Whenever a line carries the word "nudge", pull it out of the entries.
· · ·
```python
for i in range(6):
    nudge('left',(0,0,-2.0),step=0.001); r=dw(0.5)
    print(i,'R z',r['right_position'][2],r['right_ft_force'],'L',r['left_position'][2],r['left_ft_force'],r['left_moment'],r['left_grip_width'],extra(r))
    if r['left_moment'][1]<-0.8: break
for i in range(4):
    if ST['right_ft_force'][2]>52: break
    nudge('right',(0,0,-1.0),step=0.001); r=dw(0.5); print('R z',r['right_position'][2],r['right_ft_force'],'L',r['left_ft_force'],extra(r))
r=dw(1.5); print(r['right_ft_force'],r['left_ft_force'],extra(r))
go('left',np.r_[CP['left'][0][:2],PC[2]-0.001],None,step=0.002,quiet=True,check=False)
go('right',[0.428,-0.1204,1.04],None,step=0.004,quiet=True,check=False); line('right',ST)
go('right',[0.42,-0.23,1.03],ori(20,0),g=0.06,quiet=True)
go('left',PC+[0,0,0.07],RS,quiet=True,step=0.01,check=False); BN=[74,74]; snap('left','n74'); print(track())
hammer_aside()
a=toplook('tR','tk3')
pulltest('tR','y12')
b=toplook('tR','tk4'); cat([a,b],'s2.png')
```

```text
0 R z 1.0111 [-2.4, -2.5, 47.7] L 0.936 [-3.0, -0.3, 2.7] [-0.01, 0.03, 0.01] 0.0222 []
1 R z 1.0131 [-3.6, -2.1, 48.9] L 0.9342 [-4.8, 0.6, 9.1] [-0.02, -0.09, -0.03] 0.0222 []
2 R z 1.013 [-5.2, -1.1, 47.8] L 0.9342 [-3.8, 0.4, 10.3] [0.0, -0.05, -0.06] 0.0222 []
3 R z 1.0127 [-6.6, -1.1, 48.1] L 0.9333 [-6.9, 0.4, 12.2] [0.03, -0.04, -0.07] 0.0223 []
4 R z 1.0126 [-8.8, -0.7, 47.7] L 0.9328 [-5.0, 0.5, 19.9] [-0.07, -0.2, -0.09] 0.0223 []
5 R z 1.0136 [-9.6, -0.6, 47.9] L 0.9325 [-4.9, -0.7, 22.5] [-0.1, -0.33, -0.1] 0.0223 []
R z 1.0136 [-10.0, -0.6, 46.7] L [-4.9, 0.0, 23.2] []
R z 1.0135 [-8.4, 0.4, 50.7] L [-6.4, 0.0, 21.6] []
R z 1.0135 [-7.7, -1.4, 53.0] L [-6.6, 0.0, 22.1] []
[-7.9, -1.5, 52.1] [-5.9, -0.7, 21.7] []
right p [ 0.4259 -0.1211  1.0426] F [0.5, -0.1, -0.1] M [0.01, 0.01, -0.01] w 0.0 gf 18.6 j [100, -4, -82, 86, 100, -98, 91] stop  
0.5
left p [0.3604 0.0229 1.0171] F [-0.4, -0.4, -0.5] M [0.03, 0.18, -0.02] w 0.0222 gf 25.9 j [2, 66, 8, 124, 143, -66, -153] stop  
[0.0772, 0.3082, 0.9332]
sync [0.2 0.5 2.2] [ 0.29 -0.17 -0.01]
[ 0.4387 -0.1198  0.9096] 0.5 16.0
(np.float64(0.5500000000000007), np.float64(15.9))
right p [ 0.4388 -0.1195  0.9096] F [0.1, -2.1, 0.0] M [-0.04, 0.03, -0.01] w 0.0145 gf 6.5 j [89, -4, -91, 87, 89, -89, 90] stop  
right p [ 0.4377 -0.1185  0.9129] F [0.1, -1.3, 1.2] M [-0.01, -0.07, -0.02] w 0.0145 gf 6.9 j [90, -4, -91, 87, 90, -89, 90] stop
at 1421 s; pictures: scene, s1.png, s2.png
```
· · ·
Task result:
    nudge('left',(0,0,-2.0),step=0.001); r=dw(0.5)
    nudge('right',(0,0,-1.0),step=0.001); r=dw(0.5); print('R z',r['right_position'][2],r['right_ft_force'],'L',r['left_ft_force'],extra(r))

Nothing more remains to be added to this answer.